What I’ve been reading

1. Methland: The Death and Life of an American Small Town, by Nick Reding.  Maybe I should define a new category: "Good enough to finish."  This is one of the better recent books on the economics of culture.

2. The Great Contraction, Friedman and Schwartz.  Classic economics books like this are almost always worth a reread.  I had forgotten just how bad was the year 1931.

3. Chop Suey: A Cultural History of Chinese Food in the United States, by Andrew Coe.  There is way too much well-known diplomatic history in this book, but the best fifty pages are good enough to make it worthwhile.  That said, I could have saved a lot of time, by flipping rapidly through the boring pages. had I not been reading it on my Kindle.

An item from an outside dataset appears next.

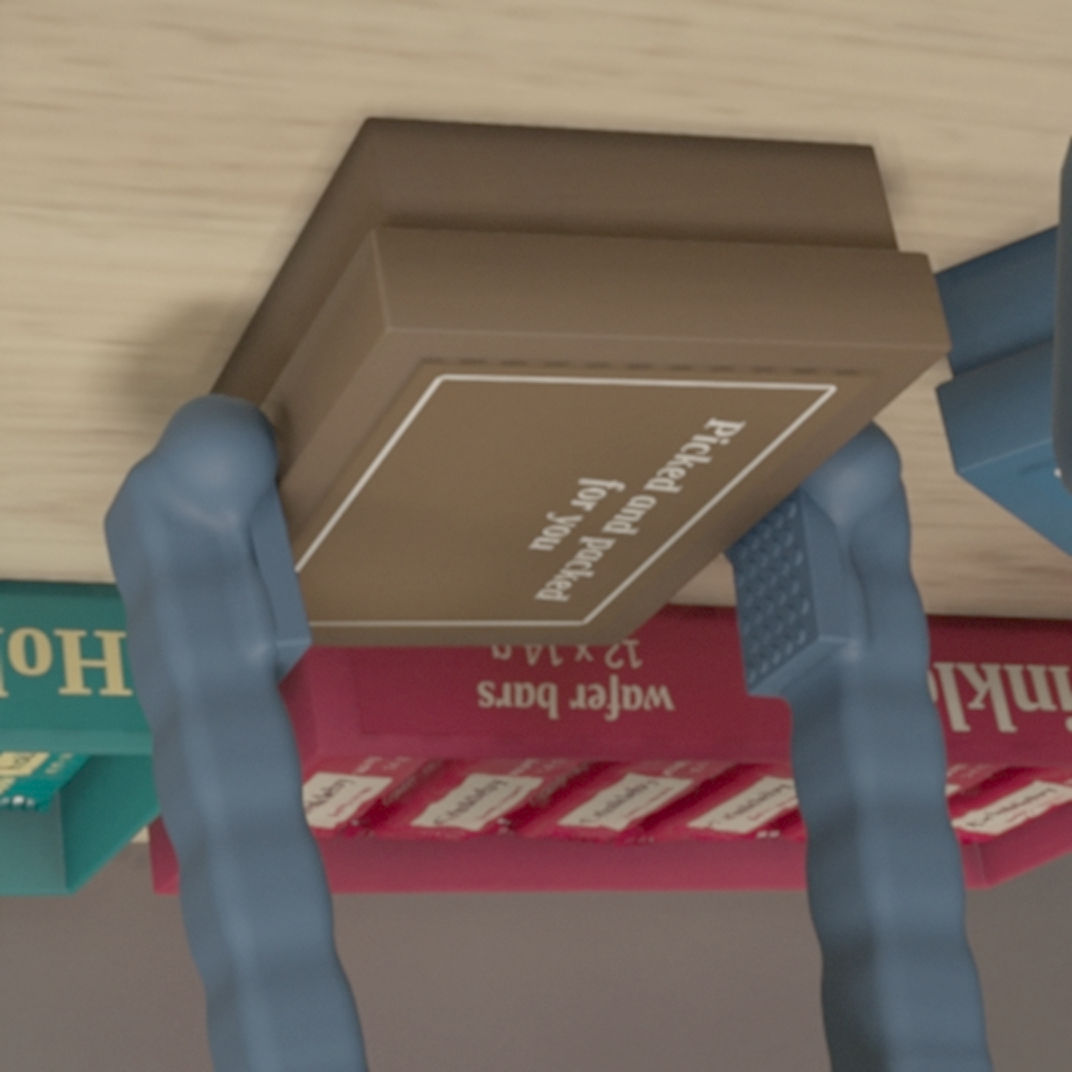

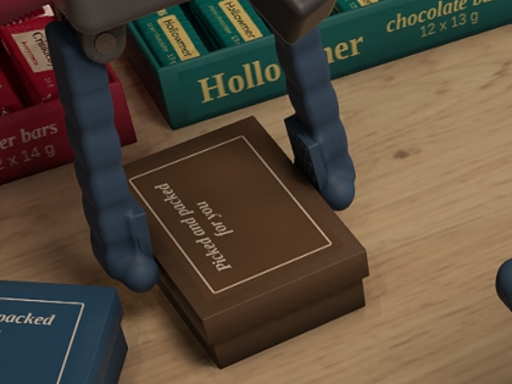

4. A Schoolteacher in Old Alaska: The Story of Hannah Breece, collated and edited by Jane Jacobs.  A reasonably interesting look at Alaskan, Aleut, and Russian culture around the turn of the century, as told through the eyes of a settler woman and edited by Jacobs (with how much intervention I am not sure).  This makes for a good contrast with Jacob's work on urban economies.  It's not thrilling all the time but overall I would recommend it.

5. Middlemarch, by George Eliot.  No other book I have tried so profits by a reread on Kindle.  Given its density of information, it's simply much better when there is less on each page.